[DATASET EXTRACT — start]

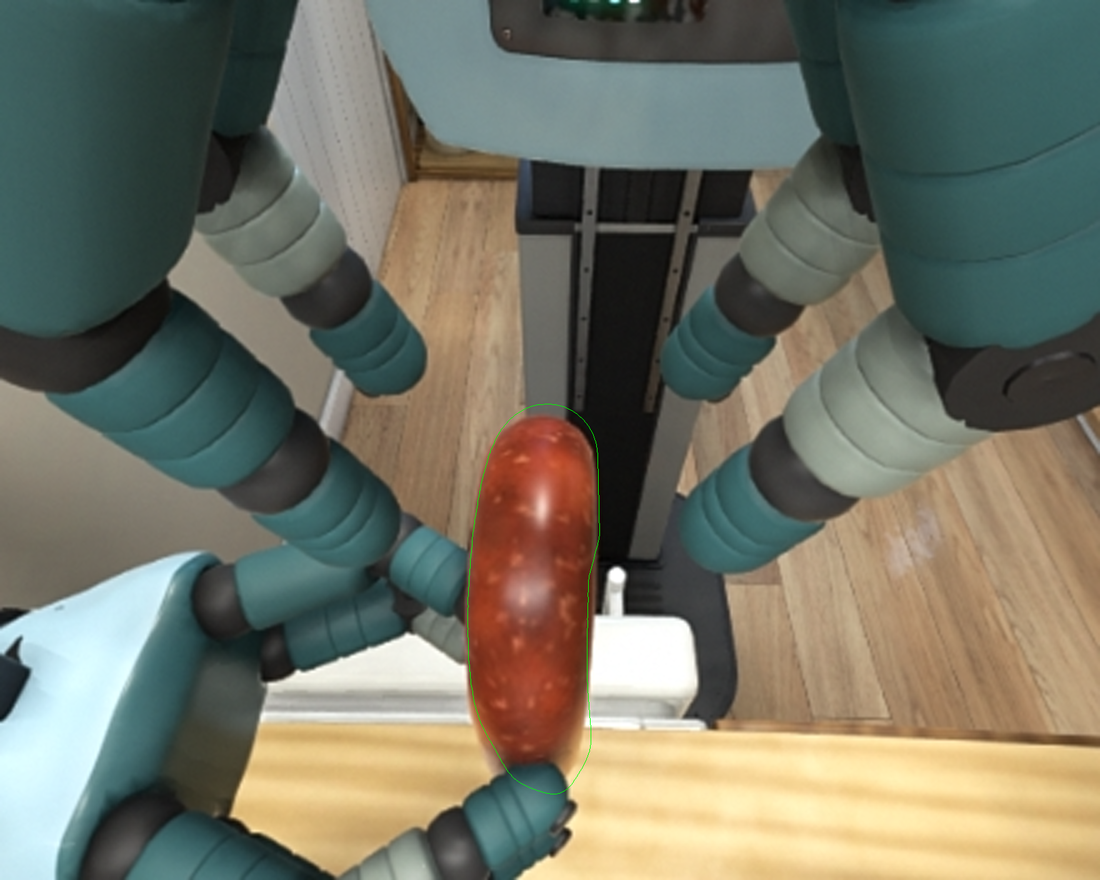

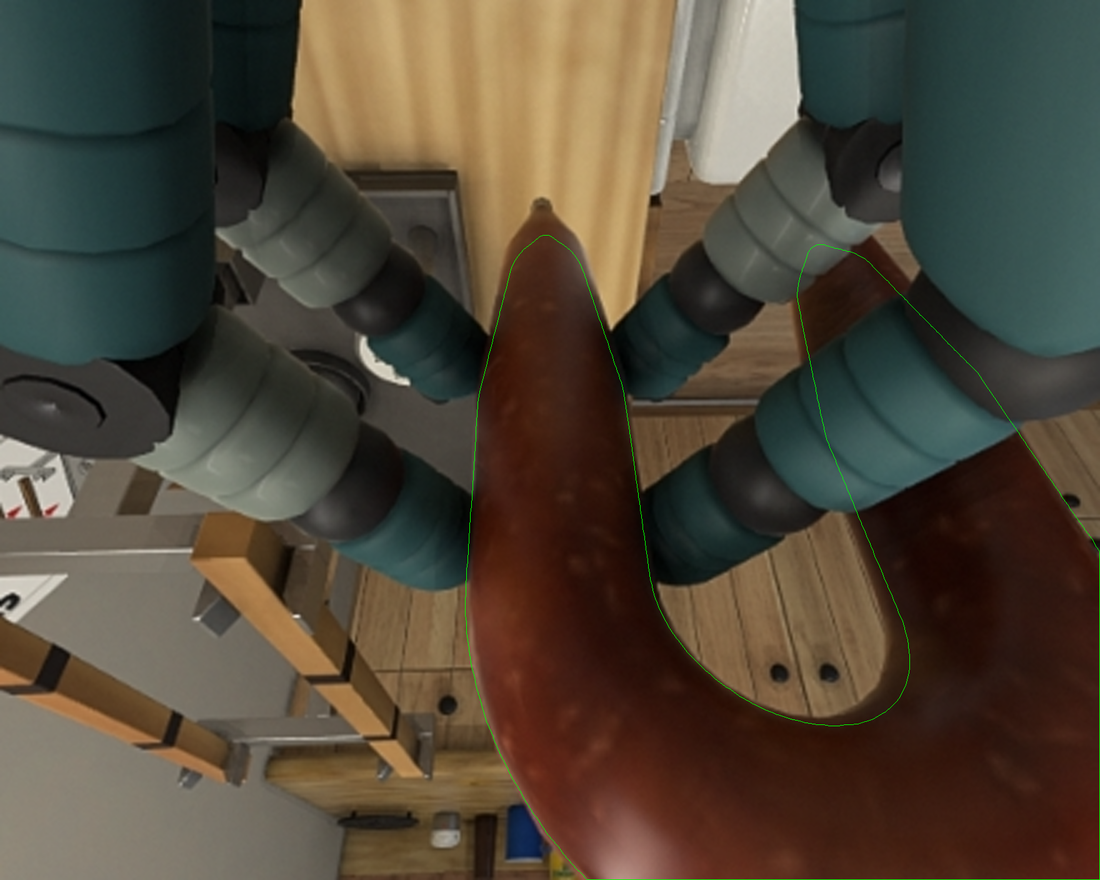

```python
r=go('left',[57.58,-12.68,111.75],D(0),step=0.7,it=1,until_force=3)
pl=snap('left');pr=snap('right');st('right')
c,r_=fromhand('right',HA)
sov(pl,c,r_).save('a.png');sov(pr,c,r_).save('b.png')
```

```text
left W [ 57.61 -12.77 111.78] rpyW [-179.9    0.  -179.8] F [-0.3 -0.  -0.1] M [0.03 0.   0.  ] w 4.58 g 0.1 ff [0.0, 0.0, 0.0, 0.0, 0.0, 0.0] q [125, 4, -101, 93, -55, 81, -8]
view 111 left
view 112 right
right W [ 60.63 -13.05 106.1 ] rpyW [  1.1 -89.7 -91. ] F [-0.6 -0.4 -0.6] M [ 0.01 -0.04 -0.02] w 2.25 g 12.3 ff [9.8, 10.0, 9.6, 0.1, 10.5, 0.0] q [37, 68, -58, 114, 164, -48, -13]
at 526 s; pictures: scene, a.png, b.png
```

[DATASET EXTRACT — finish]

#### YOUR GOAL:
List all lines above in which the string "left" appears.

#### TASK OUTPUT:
r=go('left',[57.58,-12.68,111.75],D(0),step=0.7,it=1,until_force=3)
pl=snap('left');pr=snap('right');st('right')
left W [ 57.61 -12.77 111.78] rpyW [-179.9    0.  -179.8] F [-0.3 -0.  -0.1] M [0.03 0.   0.  ] w 4.58 g 0.1 ff [0.0, 0.0, 0.0, 0.0, 0.0, 0.0] q [125, 4, -101, 93, -55, 81, -8]
view 111 left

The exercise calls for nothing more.